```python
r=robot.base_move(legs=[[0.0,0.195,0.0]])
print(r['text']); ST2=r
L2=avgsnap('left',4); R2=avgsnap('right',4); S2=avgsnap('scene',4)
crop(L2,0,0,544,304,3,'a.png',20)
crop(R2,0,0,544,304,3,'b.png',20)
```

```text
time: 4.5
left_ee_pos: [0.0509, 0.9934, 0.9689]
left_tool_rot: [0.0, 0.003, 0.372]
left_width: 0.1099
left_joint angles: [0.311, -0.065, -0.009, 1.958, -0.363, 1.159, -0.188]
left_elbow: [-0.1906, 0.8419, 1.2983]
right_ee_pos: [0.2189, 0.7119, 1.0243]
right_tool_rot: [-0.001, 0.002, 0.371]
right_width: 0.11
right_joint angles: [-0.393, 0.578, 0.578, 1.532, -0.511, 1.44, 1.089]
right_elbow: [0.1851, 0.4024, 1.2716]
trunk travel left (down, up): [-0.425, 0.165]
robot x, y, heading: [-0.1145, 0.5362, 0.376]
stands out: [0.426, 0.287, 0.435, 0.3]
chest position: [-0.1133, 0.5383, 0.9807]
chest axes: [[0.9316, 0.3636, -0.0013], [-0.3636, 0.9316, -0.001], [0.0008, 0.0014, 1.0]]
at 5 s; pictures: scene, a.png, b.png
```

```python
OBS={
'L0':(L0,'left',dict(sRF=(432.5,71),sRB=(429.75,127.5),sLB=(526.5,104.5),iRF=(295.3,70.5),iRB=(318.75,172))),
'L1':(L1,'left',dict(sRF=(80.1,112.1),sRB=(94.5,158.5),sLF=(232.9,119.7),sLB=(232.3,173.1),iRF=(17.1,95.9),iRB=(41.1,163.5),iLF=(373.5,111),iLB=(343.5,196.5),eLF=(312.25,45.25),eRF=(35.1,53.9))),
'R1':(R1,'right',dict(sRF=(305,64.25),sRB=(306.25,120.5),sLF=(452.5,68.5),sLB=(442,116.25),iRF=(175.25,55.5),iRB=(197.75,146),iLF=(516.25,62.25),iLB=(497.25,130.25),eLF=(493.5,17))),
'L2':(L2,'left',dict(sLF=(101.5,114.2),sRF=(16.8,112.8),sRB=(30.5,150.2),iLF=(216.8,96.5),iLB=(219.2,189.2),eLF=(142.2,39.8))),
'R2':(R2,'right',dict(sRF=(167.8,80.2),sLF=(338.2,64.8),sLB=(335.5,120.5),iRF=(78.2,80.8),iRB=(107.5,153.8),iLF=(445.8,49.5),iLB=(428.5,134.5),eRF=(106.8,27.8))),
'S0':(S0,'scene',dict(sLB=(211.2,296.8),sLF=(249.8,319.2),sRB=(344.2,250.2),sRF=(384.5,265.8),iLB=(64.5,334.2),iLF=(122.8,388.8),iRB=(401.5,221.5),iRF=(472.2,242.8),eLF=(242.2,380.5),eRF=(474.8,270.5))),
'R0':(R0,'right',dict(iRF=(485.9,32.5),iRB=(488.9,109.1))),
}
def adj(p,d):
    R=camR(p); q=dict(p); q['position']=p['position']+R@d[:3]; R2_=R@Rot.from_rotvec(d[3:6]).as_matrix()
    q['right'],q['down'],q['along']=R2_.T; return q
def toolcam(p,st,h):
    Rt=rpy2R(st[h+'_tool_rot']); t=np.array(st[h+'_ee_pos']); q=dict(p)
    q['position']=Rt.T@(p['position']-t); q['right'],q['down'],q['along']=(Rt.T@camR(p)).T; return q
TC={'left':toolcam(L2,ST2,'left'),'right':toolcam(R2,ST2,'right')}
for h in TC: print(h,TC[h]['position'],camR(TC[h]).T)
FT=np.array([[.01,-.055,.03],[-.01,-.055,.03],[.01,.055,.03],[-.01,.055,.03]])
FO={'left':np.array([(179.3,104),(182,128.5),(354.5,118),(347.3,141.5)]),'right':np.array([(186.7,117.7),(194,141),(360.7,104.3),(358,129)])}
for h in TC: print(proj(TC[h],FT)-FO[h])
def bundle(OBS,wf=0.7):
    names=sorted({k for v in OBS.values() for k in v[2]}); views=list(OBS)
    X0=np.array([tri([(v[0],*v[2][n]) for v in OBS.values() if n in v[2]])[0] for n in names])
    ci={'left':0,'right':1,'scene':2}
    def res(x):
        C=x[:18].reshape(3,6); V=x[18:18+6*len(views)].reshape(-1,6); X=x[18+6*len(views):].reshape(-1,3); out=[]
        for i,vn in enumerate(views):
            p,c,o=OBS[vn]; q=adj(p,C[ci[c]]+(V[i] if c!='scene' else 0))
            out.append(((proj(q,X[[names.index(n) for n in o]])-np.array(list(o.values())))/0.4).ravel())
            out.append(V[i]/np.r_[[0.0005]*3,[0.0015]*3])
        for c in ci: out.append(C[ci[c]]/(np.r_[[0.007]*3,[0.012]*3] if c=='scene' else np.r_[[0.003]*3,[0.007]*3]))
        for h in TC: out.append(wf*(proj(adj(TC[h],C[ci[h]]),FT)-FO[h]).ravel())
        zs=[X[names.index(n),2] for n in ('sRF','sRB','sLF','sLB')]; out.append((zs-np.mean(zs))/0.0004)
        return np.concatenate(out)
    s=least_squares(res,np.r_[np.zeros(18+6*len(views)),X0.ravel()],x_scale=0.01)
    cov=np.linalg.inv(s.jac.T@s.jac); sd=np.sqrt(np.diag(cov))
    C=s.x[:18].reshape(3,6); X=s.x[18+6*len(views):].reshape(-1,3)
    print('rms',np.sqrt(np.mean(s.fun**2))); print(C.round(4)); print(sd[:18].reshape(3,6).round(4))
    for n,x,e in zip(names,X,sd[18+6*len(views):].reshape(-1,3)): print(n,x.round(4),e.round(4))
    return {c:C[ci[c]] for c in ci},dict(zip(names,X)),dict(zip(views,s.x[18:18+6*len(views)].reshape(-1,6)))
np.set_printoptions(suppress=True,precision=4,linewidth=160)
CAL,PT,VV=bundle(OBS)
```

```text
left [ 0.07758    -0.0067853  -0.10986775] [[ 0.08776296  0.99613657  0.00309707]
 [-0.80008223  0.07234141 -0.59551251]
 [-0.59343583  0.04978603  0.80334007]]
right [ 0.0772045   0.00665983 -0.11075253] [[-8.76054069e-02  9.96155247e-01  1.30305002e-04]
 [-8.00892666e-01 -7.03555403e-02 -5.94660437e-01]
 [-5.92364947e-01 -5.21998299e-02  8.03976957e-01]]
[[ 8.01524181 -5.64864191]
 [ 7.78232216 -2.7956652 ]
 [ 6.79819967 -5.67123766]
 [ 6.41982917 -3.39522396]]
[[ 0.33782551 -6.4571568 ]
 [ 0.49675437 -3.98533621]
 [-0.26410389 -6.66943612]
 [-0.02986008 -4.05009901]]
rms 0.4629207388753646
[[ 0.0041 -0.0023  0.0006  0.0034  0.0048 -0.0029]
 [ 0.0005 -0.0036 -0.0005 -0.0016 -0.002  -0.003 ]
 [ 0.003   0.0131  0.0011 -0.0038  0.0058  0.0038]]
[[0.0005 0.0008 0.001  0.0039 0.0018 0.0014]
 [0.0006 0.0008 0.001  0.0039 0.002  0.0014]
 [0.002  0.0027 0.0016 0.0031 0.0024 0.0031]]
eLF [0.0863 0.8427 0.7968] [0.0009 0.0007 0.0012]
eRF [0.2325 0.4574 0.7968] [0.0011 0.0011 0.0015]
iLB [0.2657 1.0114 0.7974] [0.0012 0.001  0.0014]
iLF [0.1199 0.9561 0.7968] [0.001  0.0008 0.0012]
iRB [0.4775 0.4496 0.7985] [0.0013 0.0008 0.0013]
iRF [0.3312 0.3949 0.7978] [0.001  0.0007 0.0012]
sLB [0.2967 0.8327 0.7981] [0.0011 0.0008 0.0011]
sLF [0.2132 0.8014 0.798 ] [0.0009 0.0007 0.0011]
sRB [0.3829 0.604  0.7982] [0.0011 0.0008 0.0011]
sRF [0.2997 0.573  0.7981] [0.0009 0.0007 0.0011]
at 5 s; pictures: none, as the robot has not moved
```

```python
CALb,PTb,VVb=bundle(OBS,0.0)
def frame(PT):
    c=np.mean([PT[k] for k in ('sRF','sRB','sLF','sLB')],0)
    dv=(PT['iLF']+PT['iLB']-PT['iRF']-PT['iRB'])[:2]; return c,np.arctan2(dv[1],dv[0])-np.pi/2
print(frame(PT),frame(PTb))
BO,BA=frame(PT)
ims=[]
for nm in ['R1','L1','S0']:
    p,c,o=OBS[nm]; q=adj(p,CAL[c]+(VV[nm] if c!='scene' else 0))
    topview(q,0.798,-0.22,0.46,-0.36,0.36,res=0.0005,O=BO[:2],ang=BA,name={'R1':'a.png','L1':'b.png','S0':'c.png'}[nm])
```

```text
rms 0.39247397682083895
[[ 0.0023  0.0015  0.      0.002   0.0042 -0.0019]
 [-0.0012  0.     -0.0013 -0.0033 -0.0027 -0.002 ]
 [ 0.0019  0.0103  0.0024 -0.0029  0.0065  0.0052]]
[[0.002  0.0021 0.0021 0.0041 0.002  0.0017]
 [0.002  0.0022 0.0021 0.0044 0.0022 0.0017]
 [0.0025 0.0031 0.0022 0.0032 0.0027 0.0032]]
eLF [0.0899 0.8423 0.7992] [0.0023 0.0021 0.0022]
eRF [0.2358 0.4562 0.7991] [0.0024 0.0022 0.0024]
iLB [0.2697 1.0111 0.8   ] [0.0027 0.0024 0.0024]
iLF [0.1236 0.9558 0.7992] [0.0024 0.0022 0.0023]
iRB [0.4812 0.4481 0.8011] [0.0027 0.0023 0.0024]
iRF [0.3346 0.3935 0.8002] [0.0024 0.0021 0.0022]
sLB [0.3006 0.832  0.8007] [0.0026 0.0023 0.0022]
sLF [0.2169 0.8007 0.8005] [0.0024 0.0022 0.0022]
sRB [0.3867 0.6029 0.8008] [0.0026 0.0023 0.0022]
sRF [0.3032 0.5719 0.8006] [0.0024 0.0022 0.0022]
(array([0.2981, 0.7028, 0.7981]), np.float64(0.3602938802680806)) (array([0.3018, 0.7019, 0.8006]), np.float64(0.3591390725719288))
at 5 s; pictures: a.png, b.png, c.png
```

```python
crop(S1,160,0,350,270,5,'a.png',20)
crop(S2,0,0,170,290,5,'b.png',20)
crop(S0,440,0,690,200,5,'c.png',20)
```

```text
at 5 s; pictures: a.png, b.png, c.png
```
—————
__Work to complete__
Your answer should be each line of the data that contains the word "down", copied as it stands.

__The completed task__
trunk travel left (down, up): [-0.425, 0.165]
    q['right'],q['down'],q['along']=R2_.T; return q
    q['position']=Rt.T@(p['position']-t); q['right'],q['down'],q['along']=(Rt.T@camR(p)).T; return q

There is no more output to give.